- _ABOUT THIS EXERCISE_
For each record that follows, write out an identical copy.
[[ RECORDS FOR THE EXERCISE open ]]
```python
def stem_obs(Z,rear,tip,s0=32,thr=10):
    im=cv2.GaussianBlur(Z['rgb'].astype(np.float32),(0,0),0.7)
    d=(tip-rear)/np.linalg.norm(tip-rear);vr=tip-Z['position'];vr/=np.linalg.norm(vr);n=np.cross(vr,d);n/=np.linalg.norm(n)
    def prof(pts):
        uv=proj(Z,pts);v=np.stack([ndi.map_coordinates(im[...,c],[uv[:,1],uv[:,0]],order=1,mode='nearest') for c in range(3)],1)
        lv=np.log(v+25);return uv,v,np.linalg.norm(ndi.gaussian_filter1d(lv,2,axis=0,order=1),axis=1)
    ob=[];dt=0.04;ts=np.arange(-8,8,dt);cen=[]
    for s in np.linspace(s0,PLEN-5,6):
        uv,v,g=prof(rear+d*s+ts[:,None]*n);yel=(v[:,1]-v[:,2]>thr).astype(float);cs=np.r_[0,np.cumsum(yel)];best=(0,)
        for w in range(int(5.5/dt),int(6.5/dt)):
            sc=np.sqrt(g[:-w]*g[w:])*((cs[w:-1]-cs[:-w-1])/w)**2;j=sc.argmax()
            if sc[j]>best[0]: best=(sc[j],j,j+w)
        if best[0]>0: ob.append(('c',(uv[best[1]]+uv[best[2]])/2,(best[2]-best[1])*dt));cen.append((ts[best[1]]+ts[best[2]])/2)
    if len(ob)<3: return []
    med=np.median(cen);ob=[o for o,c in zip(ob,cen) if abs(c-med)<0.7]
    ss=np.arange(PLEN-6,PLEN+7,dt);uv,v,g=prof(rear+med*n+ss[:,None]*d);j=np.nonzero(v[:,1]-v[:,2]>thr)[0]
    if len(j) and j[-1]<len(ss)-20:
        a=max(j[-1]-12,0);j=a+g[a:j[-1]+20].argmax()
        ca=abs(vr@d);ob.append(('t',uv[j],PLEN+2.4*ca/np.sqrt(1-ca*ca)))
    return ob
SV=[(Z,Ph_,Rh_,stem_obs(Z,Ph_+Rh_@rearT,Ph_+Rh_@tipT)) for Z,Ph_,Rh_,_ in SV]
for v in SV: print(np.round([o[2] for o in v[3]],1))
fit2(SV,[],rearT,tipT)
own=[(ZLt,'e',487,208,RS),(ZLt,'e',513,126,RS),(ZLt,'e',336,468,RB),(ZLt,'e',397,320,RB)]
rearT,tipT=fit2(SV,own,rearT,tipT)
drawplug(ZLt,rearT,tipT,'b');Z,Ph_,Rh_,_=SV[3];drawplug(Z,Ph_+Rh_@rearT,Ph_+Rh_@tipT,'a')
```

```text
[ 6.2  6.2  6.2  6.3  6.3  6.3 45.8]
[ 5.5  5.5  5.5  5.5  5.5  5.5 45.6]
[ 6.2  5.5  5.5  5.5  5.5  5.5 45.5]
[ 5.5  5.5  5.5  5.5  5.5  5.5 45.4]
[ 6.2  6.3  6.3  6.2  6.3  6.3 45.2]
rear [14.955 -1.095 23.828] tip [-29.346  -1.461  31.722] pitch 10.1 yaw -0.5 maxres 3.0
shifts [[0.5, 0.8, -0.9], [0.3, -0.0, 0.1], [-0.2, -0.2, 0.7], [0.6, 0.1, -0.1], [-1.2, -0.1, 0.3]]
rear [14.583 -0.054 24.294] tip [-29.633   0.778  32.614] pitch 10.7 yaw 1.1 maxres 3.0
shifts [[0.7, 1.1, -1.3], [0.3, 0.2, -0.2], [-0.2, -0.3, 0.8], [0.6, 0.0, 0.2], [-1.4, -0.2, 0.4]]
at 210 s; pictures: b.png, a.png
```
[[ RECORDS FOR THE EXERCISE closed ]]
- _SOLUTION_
```python
def stem_obs(Z,rear,tip,s0=32,thr=10):
    im=cv2.GaussianBlur(Z['rgb'].astype(np.float32),(0,0),0.7)
    d=(tip-rear)/np.linalg.norm(tip-rear);vr=tip-Z['position'];vr/=np.linalg.norm(vr);n=np.cross(vr,d);n/=np.linalg.norm(n)
    def prof(pts):
        uv=proj(Z,pts);v=np.stack([ndi.map_coordinates(im[...,c],[uv[:,1],uv[:,0]],order=1,mode='nearest') for c in range(3)],1)
        lv=np.log(v+25);return uv,v,np.linalg.norm(ndi.gaussian_filter1d(lv,2,axis=0,order=1),axis=1)
    ob=[];dt=0.04;ts=np.arange(-8,8,dt);cen=[]
    for s in np.linspace(s0,PLEN-5,6):
        uv,v,g=prof(rear+d*s+ts[:,None]*n);yel=(v[:,1]-v[:,2]>thr).astype(float);cs=np.r_[0,np.cumsum(yel)];best=(0,)
        for w in range(int(5.5/dt),int(6.5/dt)):
            sc=np.sqrt(g[:-w]*g[w:])*((cs[w:-1]-cs[:-w-1])/w)**2;j=sc.argmax()
            if sc[j]>best[0]: best=(sc[j],j,j+w)
        if best[0]>0: ob.append(('c',(uv[best[1]]+uv[best[2]])/2,(best[2]-best[1])*dt));cen.append((ts[best[1]]+ts[best[2]])/2)
    if len(ob)<3: return []
    med=np.median(cen);ob=[o for o,c in zip(ob,cen) if abs(c-med)<0.7]
    ss=np.arange(PLEN-6,PLEN+7,dt);uv,v,g=prof(rear+med*n+ss[:,None]*d);j=np.nonzero(v[:,1]-v[:,2]>thr)[0]
    if len(j) and j[-1]<len(ss)-20:
        a=max(j[-1]-12,0);j=a+g[a:j[-1]+20].argmax()
        ca=abs(vr@d);ob.append(('t',uv[j],PLEN+2.4*ca/np.sqrt(1-ca*ca)))
    return ob
SV=[(Z,Ph_,Rh_,stem_obs(Z,Ph_+Rh_@rearT,Ph_+Rh_@tipT)) for Z,Ph_,Rh_,_ in SV]
for v in SV: print(np.round([o[2] for o in v[3]],1))
fit2(SV,[],rearT,tipT)
own=[(ZLt,'e',487,208,RS),(ZLt,'e',513,126,RS),(ZLt,'e',336,468,RB),(ZLt,'e',397,320,RB)]
rearT,tipT=fit2(SV,own,rearT,tipT)
drawplug(ZLt,rearT,tipT,'b');Z,Ph_,Rh_,_=SV[3];drawplug(Z,Ph_+Rh_@rearT,Ph_+Rh_@tipT,'a')
```

```text
[ 6.2  6.2  6.2  6.3  6.3  6.3 45.8]
[ 5.5  5.5  5.5  5.5  5.5  5.5 45.6]
[ 6.2  5.5  5.5  5.5  5.5  5.5 45.5]
[ 5.5  5.5  5.5  5.5  5.5  5.5 45.4]
[ 6.2  6.3  6.3  6.2  6.3  6.3 45.2]
rear [14.955 -1.095 23.828] tip [-29.346  -1.461  31.722] pitch 10.1 yaw -0.5 maxres 3.0
shifts [[0.5, 0.8, -0.9], [0.3, -0.0, 0.1], [-0.2, -0.2, 0.7], [0.6, 0.1, -0.1], [-1.2, -0.1, 0.3]]
rear [14.583 -0.054 24.294] tip [-29.633   0.778  32.614] pitch 10.7 yaw 1.1 maxres 3.0
shifts [[0.7, 1.1, -1.3], [0.3, 0.2, -0.2], [-0.2, -0.3, 0.8], [0.6, 0.0, 0.2], [-1.4, -0.2, 0.4]]
at 210 s; pictures: b.png, a.png
```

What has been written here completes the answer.